The reader may wonder if any codes were violated by these primitive solutions. The answer is I don’t know – I don’t need no stinkin’ codes! The fact is it never occurred to me to wonder about legalities. Did homesteaders worry about codes? The only code was, is it possible, does it satisfy a need, can it be improved? Actually, I think the county supplied the culvert and may even have placed it, and the power company had some specs for the service box.
And then there is the trailer itself. Ah, the trailer. It was advertised as 23’ long, but that was hitch to back bumper. “Livable” space was less than 20’ by less than 8’. I guess this is more than prisoners get, but – it ain’t much – figure 80 square feet per person! There was a couch that made into a bed at the hitch end with a folding table on one side and the door on the other. The middle had a heating stove, a kitchen stove, and closets on one side, kitchen sink, cabinet, and toilet/shower on the other. The back end had a regular double bed. That was about it. Can’t recall where the refrigerator was, but I think it was below and right of the sink.
The “bathroom” contained a stool and tiny sink and the room itself was the shower stall! Maybe I’m dreaming this, because where would toilet paper and towels go to stay dry? The place was very small and cramped, though.
Then, baby Kim came along. We disposed of the double bed somehow and installed a crib and changing table in the “bedroom”. With winter winds blowing, we found that that end of the trailer wasn’t as warm as it should be, so I ran a duct from the heating stove through cabinets and closets to the baby’s room. The stove had a blower, so that solved the heat problem, but we lost significant storage space. Even before Kim, storage space was a real premium. I built little cabinets wherever there were a few cubic inches available. Ah, the trailer.

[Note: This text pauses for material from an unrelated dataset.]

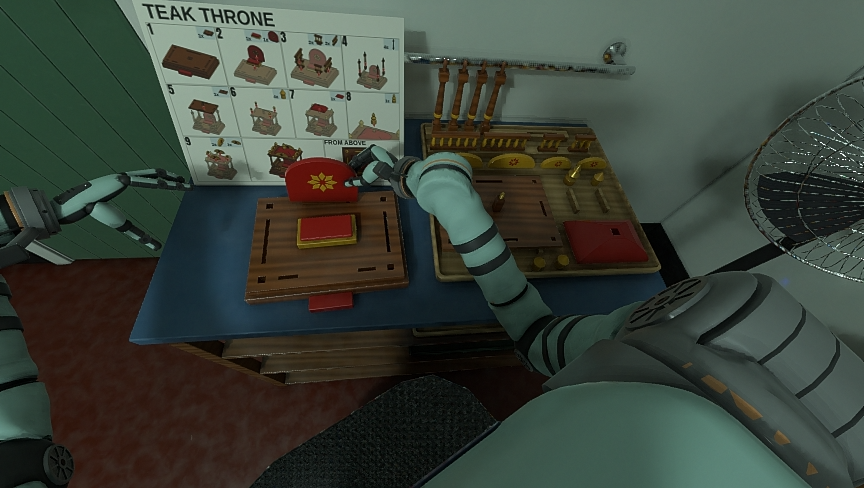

The Little House experience lasted less than two years. I was in college except for summers when I worked for the Michigan State Highway Department. During the school months I worked nights and weekends in gas stations. Pat and I worked as janitors in a 2-room local school. We swept and dusted, cleaned the toilets, emptied and burned the trash, took the clinkers out of the furnace and generally kept the place in order. One summer I assembled some Jungle Gym equipment for their playground.

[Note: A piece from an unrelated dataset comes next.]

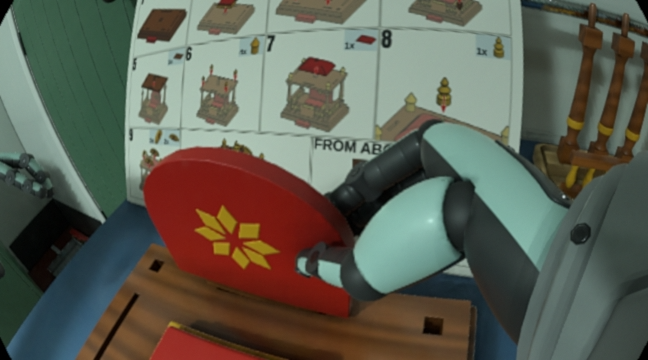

I finished the second term of my junior year (MSC had 4 terms per year including summer) and we looked at our situation. We had a large gasoline bill, a large grocery bill, and little money for books or fees or anything else. As Kim grew, the trailer became smaller and smaller.
I quit college, got a full time job, we sold the trailer (Grandpa S. sold the lot with the deal), we moved into an apartment near my work and we stretched out. The Little House adventure was over. The satisfaction of ownership was gone, but EACH room of the apartment (except the bath, of course) was bigger than the trailer! And our eyes were much narrower than when we set out.